First Republic Bank’s share price cratered on Monday despite its attempts to allay investor fears after the sudden collapse of Silicon Valley Bank And Signature Bank.
Shares of First Republic, a San Francisco-based regional bank with $213 billion in assets and 7,200 employees, fell more than 70% in early trading just a day after the company said it had added more money to its reserves. The capital injection came from the Federal Reserve and JPMorgan Chase, the First Republic said.
In a statement on Sunday, CEO Mike Roffler said the bank “continues to fund loans, process transactions and respond fully to customer needs.” Seeking to reassure investors and depositors, he also said that “the company’s capital and liquidity positions are very strong and its capital remains well above the regulatory threshold for well-capitalized banks.”
First Republic has more than $70 billion in idle funds, the bank said. The company did not immediately respond to a request for comment.
Shares of other regional banks also took a hit on Monday, including Zions, Pacific West and Western Alliance. More than a dozen regional banks saw their transactions halted on Monday after prices continued to fall following the seizure by regulators of Silicon Valley Bank (SVB) and Signature Bank of New York.
Bank of America analysts said they “expect volatility in regional bank stocks to remain challenging in the near term as investors recalibrate the risk-reward ratio” in the coming days.
“The events of the past few days are likely to compound the funding cost pressure the industry was already facing,” they said in a report. “No bank is immune, but this pressure will likely be more pronounced among banks with a larger number of rate-sensitive customers.”
Regional lenders that saw share prices fall on Monday are unlikely to slump like the SVB did because “most of the larger regional banks have much more diversified deposit bases,” said Solita Marcelli, chief financial officer. investments at UBS, in a research note.
California’s Department of Financial Protection and Innovation said it took control of SVB because the bank had “insufficient liquidity and insolvency.” The bank’s closure marked the largest failure of a financial institution since Washington Mutual in 2008 at the height of the financial crisis. The SVB is now under the control of the Federal Deposit Insurance Corporation, which US Treasury Secretary Janet Yellen has ordered to guarantee depositors full access to their funds from Monday.
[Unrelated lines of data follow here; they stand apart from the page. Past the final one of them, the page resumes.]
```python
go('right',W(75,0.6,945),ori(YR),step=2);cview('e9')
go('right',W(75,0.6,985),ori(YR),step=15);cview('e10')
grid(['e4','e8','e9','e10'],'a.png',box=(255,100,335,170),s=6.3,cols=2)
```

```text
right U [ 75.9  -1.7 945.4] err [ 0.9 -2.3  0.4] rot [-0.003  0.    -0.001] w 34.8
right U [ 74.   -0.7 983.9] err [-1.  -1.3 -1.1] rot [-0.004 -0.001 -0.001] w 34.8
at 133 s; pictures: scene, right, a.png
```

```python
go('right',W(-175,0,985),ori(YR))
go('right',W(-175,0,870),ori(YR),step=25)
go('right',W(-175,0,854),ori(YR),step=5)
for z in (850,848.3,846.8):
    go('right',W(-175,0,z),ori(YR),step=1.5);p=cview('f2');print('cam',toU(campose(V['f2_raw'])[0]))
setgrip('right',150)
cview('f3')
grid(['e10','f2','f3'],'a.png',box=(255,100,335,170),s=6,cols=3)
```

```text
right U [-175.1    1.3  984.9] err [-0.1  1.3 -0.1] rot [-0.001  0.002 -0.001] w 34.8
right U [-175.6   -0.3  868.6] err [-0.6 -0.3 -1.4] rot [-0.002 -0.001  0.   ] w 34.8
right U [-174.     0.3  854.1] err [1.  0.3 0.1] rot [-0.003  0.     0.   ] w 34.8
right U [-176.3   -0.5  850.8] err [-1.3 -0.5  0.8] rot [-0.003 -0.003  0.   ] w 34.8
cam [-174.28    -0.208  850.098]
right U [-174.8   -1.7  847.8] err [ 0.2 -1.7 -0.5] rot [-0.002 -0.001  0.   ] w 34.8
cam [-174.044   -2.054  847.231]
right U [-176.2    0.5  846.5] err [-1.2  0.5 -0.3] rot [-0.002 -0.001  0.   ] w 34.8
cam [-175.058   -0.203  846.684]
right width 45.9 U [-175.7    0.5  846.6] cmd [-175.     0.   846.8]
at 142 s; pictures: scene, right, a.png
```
Withdrawing funds from SVB is one thing, but “the biggest and most disturbing story is how this will change the startup and VC community in the future,” said Wedbush analyst Dan Ives. Securities, in a report.
“We heard from nervous VCs and tech startups over the weekend who are worried about their employees, their payrolls and the uncertain financial world they face going forward after SVB,” Ives said.
A few days after the closure of SVB, New York regulators closed Signature Bank. Signature held more than $110 billion in assets before it closed. Taking over Signature “was the right move to protect consumers,” New York Governor Kathy Hochul said in a statement Monday. Tweeter.